Thomas Blakey : I guess my first question is also — or both questions are on software as well. The numbers you’ve given for us are — you can kind of back into, I believe, strong double-digit growth in the renewal, kind of true-up business in the quarter. Is there anything onetime in that number? Or anything that kind of would lead us to believe that, that can’t — you don’t have any visibility into that — into fiscal ’23, that growth kind of remaining?
Frank Pelzer: Yes. We did not experience any sort of onetime benefits, I think the — however you want to think about the perpetual business versus the subscription business, but there was nothing unusual in the quarter.
Thomas Blakey : Yes. I’m sorry, I’m just focusing on the subscription business with regard to renewals and true-ups. And then as you mentioned — sorry, Frank, go ahead.
Frank Pelzer: No, no, no. Absolutely, Tom.
Thomas Blakey : Okay. And then just on the perpetual side, you’ve been a little bit above trend line in the last couple of years — the trend line over the last couple of years, where — what kind of visibility do you have into this perpetual business line, in the pipeline there? Comments from François, maybe. And maybe if you could juxtapose that with your comments about pause and a slowdown in spending just doesn’t really jive with your kind of like beating the last couple of quarters pretty handily from a perpetual license perspective, that would be helpful.
Frank Pelzer : Yes. Tom, let me start with that, and François wants to add, he certainly can. Again, we think some of the power of our model is the flexibility of the way customers want to consume. And in some cases, people have OpEx budgets and in other cases, they have CapEx budgets. And so in certain instances, I think they’d rather consume on a CapEx basis, and some of that will come through perpetual. It’s not something that we try to spend a ton of time forecasting the split between the two. We’re happy when revenue falls in either. And so for the last couple of quarters, you may have seen that tick up from what was sort of a low $30-ish million a quarter business to the upper $30 million, low $40 million. But generally, those are customer preferences and how they want to consume our solutions.
Operator: Our next question is from Jim Suva with Citigroup.

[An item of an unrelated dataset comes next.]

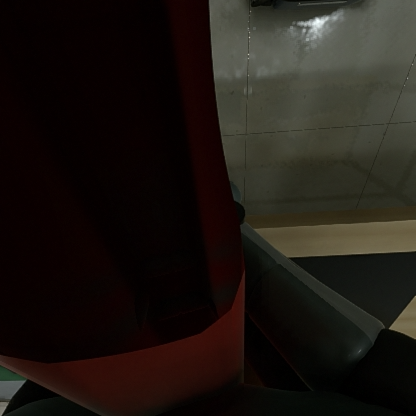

Jim Suva : Your commentary about the hardware being stronger especially with your outlook and such and the mix shift to more towards that, which will impact things. I understand it all, but the question is, is that impacted at all due to the supply chain issues during the past year or two in that maybe customers are absorbing some of the orders that they did and then this is going to face a headwind? Because normally, I would think about customers buying both the hardware and software kind of together.
Frank Pelzer : Jim, is it affected by the supply chain? The answer to that is yes, because we have a lot of orders that we were not able to ship last year, and we have made a lot of improvements in supply chain, both from our suppliers in the general environment and our own redesign of our platforms that give us better visibility on what we’re going to be able to ship to customers over the next three quarters. And we’ve always said we wanted to be able to get all this these orders to our customers as soon as possible and reduce our lead times, which we believe actually will be a tailwind to demand when we’re sale to reduce our demand. So yes, it is affected by that. But it is — that’s part of why we see the soft side in the hardware for the year. It’s because our view today of what we’ll be able to ship has actually improved from where it was three months ago.